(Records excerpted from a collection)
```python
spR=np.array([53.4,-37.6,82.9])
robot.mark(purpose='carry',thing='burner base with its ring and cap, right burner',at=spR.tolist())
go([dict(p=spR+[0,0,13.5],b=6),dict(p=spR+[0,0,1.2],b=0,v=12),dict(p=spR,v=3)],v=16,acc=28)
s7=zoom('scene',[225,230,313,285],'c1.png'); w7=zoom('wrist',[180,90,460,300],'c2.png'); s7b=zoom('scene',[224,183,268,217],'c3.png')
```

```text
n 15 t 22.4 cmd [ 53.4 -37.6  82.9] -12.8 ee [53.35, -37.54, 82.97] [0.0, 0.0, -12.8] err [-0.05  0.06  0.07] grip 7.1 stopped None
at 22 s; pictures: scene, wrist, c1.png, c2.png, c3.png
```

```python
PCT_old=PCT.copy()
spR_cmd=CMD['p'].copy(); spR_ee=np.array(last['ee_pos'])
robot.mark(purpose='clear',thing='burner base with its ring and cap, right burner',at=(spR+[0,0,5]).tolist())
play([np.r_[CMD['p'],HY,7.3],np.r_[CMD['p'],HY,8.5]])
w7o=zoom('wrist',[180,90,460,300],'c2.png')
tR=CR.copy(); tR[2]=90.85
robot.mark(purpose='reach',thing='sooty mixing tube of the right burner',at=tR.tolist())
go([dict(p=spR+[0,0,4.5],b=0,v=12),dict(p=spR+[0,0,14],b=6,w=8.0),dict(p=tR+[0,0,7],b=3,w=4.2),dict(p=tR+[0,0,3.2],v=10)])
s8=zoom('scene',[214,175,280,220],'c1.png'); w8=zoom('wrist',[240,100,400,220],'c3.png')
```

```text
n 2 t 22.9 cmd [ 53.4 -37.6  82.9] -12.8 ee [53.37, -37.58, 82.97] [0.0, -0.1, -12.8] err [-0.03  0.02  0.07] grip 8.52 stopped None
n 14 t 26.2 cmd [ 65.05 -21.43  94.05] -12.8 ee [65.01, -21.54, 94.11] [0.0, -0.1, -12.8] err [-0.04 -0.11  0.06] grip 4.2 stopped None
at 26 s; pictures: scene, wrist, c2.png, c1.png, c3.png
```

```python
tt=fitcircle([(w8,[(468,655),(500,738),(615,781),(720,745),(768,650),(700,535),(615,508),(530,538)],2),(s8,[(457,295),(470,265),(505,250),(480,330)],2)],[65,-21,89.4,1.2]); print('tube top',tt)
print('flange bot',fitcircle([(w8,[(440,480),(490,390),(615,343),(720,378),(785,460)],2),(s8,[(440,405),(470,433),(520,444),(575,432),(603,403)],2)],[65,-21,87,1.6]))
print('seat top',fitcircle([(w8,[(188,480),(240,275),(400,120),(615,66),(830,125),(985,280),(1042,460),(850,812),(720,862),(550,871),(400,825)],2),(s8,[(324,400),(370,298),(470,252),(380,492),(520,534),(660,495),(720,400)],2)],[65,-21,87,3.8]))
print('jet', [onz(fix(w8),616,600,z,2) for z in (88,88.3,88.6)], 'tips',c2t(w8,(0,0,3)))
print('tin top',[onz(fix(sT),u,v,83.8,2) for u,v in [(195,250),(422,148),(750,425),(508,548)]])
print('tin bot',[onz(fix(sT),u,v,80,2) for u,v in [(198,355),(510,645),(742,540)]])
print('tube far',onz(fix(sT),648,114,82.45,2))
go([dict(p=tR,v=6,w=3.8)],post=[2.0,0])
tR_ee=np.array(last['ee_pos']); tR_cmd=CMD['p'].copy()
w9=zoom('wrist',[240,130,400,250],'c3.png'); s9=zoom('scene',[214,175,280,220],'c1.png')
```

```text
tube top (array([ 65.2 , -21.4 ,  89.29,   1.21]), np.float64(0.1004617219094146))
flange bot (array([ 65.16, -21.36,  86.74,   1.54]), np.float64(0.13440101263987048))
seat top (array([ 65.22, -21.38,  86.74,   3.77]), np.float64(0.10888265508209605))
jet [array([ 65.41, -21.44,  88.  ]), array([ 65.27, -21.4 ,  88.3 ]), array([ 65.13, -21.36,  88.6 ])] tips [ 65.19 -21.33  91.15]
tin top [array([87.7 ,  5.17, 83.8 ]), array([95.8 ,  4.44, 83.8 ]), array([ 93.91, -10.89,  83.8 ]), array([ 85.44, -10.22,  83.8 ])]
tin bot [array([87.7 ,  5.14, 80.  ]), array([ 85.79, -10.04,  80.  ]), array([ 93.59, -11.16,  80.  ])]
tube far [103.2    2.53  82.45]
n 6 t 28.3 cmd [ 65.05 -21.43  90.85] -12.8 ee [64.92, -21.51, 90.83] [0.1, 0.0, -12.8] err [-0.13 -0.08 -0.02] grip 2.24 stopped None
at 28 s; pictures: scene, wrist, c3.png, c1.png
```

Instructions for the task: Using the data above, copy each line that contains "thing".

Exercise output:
robot.mark(purpose='carry',thing='burner base with its ring and cap, right burner',at=spR.tolist())
robot.mark(purpose='clear',thing='burner base with its ring and cap, right burner',at=(spR+[0,0,5]).tolist())
robot.mark(purpose='reach',thing='sooty mixing tube of the right burner',at=tR.tolist())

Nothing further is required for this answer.